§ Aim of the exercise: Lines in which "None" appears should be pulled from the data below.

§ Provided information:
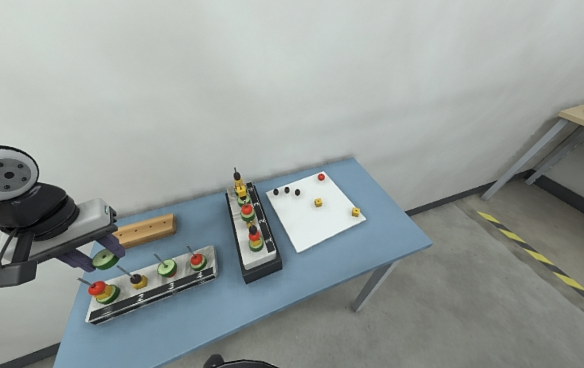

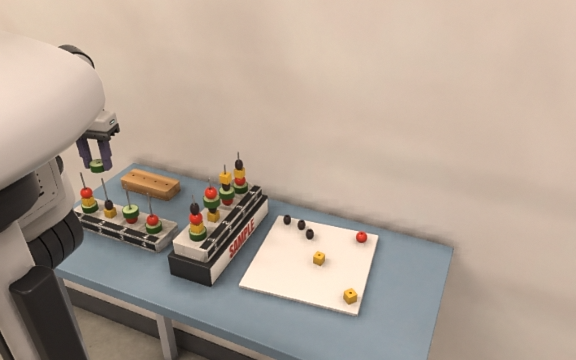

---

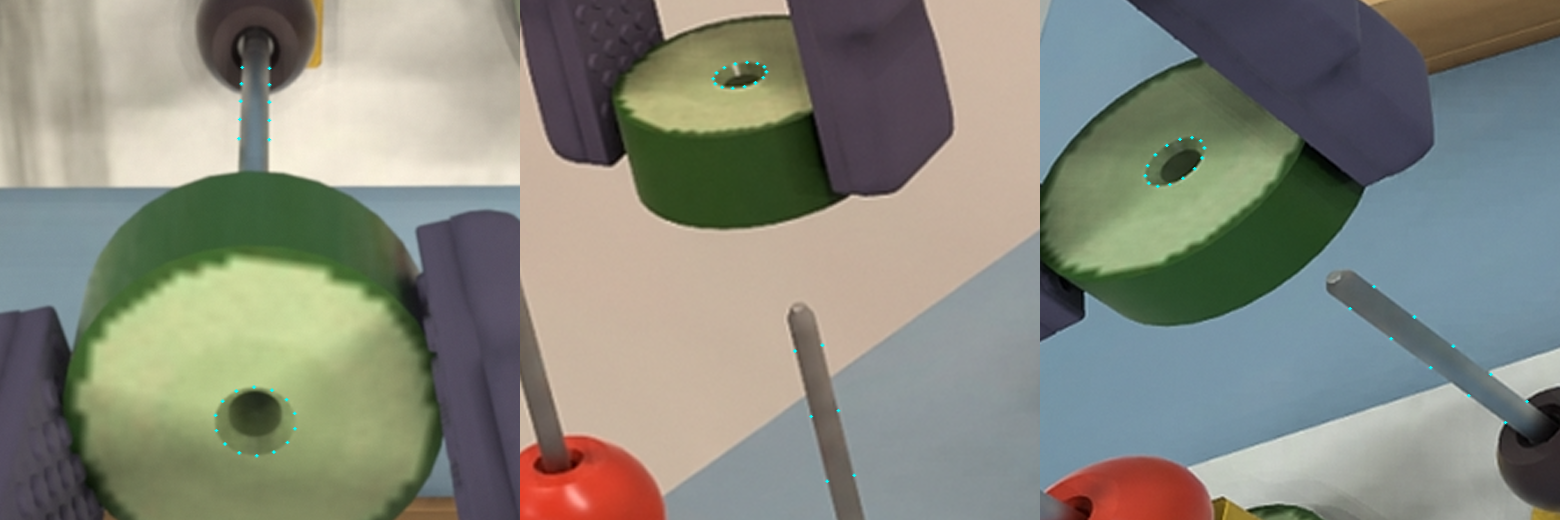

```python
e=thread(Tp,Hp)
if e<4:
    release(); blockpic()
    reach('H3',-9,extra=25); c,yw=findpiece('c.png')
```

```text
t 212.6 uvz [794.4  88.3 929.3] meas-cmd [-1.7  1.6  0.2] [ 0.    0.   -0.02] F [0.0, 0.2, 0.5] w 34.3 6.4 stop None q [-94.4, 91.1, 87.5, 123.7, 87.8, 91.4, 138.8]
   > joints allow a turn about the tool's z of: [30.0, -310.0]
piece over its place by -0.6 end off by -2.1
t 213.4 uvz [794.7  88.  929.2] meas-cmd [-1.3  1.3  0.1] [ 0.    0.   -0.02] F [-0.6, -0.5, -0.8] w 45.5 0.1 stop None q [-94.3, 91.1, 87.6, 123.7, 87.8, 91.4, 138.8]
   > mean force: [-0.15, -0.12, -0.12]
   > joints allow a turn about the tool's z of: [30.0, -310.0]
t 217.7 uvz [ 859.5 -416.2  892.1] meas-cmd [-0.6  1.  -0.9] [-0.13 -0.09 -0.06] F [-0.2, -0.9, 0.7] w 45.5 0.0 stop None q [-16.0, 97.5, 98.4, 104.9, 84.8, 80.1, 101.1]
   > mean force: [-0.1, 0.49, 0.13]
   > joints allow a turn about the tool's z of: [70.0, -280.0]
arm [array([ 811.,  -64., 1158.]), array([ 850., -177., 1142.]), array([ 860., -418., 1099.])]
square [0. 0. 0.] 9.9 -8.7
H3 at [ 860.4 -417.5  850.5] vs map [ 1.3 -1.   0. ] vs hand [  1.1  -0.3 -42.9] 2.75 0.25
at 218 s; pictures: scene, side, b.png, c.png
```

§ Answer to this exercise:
t 212.6 uvz [794.4  88.3 929.3] meas-cmd [-1.7  1.6  0.2] [ 0.    0.   -0.02] F [0.0, 0.2, 0.5] w 34.3 6.4 stop None q [-94.4, 91.1, 87.5, 123.7, 87.8, 91.4, 138.8]
t 213.4 uvz [794.7  88.  929.2] meas-cmd [-1.3  1.3  0.1] [ 0.    0.   -0.02] F [-0.6, -0.5, -0.8] w 45.5 0.1 stop None q [-94.3, 91.1, 87.6, 123.7, 87.8, 91.4, 138.8]
t 217.7 uvz [ 859.5 -416.2  892.1] meas-cmd [-0.6  1.  -0.9] [-0.13 -0.09 -0.06] F [-0.2, -0.9, 0.7] w 45.5 0.0 stop None q [-16.0, 97.5, 98.4, 104.9, 84.8, 80.1, 101.1]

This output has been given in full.